Olive Engineering Consultant Talks Flooding and Requests Resident Assistance

Posted on: July 15th, 2015 by Brent Gotsch

On July 14, the Town of Olive Flood Advi­sory Com­mit­tee (FAC) held a  meet­ing with town res­i­dents and Woidt Engi­neer­ing and Con­sult­ing to review ini­tial find­ings for the Local Flood Analy­sis (LFA)  in the ham­lets of Boiceville and West Shokan. George Fowler, an engi­neer with Woidt and the project lead for the LFAs, described what he and his team have dis­cov­ered. Woidt Engi­neer­ing and the Olive FAC will work together over the next few months to ana­lyze the pos­si­ble mit­i­ga­tion options for the ham­lets. Once these options are iden­ti­fied they will be run through the Benefit-Cost Analy­sis (BCA) process to deter­mine eli­gi­bil­ity for mul­ti­ple fund­ing sources.
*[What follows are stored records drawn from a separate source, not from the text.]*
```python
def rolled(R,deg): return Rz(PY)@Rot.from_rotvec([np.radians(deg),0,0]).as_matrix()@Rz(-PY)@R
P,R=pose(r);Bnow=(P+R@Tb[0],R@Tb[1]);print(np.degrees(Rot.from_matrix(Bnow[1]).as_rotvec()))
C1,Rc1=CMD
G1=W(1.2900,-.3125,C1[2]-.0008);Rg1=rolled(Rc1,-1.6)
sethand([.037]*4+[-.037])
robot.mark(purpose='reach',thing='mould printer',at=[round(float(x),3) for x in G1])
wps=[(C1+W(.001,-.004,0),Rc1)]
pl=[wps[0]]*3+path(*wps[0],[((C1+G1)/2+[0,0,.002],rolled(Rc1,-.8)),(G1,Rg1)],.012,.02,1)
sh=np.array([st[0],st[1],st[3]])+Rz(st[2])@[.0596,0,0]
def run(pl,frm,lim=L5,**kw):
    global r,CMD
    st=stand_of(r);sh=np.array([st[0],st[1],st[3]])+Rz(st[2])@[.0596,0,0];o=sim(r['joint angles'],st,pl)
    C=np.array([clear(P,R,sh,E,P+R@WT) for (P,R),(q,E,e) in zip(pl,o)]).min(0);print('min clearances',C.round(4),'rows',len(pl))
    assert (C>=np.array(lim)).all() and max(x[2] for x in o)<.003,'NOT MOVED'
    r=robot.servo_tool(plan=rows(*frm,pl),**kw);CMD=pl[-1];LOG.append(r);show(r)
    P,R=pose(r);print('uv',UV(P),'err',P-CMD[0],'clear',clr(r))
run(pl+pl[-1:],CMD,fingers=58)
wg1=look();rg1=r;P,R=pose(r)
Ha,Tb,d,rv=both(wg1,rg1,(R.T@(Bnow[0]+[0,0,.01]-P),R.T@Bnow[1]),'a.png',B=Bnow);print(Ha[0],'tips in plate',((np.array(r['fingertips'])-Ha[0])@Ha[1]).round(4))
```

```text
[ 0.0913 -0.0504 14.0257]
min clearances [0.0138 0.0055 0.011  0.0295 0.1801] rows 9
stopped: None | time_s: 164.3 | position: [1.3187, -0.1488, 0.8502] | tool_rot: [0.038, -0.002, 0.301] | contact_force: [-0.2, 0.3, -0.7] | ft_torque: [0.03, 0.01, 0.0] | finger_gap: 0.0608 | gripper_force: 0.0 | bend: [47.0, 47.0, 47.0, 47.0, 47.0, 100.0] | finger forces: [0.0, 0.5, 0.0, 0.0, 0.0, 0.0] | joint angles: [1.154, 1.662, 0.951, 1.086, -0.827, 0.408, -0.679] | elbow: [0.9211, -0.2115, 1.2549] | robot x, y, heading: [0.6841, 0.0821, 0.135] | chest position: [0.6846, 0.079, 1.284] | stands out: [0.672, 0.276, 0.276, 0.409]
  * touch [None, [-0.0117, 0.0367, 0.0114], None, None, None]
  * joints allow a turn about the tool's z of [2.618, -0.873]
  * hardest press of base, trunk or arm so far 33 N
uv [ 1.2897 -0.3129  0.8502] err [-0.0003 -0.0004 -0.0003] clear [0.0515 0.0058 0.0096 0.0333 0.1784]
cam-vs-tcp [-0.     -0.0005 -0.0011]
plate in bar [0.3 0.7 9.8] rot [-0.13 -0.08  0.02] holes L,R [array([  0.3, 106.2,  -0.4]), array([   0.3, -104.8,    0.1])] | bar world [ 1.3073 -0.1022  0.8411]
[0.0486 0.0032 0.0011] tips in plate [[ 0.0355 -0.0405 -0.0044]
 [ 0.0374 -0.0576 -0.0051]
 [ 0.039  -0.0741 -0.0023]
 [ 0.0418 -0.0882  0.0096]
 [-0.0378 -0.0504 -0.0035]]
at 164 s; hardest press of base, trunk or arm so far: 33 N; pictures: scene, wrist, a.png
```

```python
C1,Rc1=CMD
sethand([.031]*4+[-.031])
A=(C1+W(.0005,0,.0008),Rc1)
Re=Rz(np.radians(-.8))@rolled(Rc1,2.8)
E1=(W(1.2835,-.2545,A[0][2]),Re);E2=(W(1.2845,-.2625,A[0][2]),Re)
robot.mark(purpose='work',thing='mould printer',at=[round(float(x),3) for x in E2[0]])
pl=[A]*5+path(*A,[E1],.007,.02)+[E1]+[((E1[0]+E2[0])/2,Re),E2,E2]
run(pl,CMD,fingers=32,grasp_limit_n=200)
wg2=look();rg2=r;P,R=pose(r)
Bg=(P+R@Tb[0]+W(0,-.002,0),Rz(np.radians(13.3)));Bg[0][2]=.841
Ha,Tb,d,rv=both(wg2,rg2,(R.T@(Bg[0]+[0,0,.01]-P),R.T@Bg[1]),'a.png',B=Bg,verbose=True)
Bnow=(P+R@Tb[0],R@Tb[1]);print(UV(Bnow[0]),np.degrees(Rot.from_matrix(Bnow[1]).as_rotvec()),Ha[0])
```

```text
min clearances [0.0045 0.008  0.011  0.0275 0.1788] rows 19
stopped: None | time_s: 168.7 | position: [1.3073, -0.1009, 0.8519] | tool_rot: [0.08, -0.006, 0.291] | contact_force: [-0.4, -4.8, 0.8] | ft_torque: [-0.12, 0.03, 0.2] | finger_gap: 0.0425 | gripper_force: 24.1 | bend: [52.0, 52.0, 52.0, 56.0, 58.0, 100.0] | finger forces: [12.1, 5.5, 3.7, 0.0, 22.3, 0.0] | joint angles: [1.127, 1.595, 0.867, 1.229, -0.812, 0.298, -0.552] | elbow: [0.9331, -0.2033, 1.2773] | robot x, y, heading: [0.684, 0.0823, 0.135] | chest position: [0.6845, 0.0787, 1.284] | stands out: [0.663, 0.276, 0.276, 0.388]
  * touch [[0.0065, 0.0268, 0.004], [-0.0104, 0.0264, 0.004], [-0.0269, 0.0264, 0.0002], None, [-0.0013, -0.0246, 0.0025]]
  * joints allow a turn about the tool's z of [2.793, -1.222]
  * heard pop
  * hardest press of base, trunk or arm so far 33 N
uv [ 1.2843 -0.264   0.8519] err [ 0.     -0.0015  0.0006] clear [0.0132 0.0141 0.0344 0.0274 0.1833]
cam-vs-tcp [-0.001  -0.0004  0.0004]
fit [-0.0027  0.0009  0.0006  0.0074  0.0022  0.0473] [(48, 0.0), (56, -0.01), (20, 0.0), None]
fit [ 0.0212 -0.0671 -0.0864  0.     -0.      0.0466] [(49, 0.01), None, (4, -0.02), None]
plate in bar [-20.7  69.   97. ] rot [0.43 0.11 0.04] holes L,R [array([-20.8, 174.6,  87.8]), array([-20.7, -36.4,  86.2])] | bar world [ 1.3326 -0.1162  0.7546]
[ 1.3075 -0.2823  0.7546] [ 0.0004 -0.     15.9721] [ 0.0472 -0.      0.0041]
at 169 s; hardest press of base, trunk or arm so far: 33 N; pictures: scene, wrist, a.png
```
You can help with this process by fill­ing out a ques­tion­naire to report dam­ages to your home or busi­ness. This infor­ma­tion will used dur­ing the BCA process. The more infor­ma­tion we receive the bet­ter! It will be used to develop the most accu­rate results pos­si­ble. The form can be down­loaded here or picked up at the Olive Town Hall.

Not sur­pris­ingly, inun­da­tion of the busi­ness dis­trict in Boiceville is a major con­cern. George and his team showed how the high and tight val­ley wall forces the Eso­pus Creek to flood areas in that dis­trict dur­ing high flows. More analy­sis is needed but ini­tial find­ings show  there may be poten­tial to recon­nect the stream with its flood­plain just upstream of the Five Arch Bridge. Build­ing a flood­plain here may help keep water out of the busi­ness dis­trict or lessen the amount of water there. That project would likely require relo­cat­ing the fire depart­ment build­ing and other struc­tures in order to make room for water storage.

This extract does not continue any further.